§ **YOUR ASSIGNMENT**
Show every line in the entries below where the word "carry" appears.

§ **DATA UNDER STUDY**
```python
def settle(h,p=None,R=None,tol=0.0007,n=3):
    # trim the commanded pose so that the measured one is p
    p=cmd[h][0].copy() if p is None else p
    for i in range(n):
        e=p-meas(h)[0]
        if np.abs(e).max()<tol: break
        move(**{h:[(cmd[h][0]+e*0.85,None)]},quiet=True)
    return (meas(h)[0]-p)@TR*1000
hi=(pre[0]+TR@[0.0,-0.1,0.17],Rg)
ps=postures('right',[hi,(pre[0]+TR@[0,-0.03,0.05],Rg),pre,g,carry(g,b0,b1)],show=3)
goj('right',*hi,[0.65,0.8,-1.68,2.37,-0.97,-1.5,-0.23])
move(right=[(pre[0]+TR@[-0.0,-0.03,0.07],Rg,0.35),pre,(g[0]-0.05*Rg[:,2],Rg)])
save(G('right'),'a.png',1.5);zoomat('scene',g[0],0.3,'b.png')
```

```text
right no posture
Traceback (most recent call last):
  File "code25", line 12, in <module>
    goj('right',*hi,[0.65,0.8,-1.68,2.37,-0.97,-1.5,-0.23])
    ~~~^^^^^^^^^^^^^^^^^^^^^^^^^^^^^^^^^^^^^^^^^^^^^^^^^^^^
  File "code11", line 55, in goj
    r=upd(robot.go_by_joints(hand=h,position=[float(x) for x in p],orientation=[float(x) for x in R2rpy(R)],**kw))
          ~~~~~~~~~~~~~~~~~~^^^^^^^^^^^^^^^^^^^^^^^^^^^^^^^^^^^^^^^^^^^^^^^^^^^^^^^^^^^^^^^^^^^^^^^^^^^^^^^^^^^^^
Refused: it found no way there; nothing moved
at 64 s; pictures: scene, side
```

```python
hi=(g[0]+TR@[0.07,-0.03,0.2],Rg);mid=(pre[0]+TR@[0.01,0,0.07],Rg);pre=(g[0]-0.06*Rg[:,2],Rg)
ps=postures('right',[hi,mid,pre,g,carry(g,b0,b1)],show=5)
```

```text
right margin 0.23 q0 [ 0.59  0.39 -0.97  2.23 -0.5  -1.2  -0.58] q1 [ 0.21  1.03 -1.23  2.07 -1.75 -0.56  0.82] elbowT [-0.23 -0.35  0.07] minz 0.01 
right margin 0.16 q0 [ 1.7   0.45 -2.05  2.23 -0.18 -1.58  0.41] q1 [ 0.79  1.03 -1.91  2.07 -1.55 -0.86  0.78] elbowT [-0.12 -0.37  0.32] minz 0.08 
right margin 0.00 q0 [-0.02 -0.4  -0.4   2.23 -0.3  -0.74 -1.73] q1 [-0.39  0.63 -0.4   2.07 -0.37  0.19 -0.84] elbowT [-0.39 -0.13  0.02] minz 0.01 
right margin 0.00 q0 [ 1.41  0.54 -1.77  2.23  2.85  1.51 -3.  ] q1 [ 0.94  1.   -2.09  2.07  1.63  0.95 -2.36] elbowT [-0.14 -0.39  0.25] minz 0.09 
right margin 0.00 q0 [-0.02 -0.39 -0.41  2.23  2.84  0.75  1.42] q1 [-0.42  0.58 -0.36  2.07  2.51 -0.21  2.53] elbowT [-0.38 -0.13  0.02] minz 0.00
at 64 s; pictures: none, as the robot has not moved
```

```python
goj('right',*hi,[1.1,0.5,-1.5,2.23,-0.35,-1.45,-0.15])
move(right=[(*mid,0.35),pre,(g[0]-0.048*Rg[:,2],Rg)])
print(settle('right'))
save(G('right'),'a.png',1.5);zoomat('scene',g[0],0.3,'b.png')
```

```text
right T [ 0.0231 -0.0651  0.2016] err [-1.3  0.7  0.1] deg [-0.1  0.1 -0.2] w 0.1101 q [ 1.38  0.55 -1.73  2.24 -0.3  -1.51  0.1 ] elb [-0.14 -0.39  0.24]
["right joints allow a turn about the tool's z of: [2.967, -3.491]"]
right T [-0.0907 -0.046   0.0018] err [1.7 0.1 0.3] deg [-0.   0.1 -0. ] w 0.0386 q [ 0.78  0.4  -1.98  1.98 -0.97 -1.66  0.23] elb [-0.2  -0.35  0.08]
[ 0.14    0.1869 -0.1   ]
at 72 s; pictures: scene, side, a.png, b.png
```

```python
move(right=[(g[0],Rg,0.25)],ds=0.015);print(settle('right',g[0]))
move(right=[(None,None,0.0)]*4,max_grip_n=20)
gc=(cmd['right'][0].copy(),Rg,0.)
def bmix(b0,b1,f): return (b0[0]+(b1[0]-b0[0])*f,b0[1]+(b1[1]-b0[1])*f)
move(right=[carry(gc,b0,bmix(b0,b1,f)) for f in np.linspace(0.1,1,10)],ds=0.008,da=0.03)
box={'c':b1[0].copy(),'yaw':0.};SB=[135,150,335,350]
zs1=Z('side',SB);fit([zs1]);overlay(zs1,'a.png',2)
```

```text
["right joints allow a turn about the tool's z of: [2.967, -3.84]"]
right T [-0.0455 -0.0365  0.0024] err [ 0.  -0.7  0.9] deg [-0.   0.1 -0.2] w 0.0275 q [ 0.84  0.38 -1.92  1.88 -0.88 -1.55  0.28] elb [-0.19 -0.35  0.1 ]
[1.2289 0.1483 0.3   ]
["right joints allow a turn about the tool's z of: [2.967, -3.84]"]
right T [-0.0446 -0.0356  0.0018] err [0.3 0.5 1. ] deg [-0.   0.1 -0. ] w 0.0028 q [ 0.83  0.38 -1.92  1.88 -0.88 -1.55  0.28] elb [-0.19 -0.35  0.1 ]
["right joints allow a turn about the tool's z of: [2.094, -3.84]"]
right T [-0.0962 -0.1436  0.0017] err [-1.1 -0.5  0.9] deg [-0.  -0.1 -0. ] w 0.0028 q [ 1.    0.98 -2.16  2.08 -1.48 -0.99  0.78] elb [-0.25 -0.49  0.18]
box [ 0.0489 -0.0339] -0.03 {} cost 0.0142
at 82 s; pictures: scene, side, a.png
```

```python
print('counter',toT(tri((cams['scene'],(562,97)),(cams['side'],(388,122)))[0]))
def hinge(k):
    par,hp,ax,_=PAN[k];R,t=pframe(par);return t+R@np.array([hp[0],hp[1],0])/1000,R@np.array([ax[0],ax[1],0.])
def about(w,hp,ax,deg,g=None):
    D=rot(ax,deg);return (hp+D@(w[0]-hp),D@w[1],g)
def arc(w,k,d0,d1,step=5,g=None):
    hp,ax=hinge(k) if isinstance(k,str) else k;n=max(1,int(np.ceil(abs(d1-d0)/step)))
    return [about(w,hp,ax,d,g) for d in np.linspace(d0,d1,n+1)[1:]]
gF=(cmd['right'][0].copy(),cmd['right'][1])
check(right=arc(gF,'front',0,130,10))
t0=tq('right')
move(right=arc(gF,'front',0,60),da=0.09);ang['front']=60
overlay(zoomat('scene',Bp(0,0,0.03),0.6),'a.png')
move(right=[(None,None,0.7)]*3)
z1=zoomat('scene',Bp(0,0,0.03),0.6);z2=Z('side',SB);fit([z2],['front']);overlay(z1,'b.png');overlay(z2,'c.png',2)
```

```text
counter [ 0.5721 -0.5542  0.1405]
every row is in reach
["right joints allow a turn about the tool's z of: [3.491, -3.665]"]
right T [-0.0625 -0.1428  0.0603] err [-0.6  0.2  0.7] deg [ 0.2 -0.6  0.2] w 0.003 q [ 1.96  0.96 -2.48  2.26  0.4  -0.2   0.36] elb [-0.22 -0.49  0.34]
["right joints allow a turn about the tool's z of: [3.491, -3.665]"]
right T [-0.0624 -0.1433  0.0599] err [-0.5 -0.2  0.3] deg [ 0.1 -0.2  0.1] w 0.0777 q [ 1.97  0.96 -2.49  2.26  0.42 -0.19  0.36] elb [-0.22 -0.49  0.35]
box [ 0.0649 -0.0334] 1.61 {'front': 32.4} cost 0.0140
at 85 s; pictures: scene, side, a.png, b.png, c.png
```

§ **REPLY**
ps=postures('right',[hi,(pre[0]+TR@[0,-0.03,0.05],Rg),pre,g,carry(g,b0,b1)],show=3)
ps=postures('right',[hi,mid,pre,g,carry(g,b0,b1)],show=5)
move(right=[carry(gc,b0,bmix(b0,b1,f)) for f in np.linspace(0.1,1,10)],ds=0.008,da=0.03)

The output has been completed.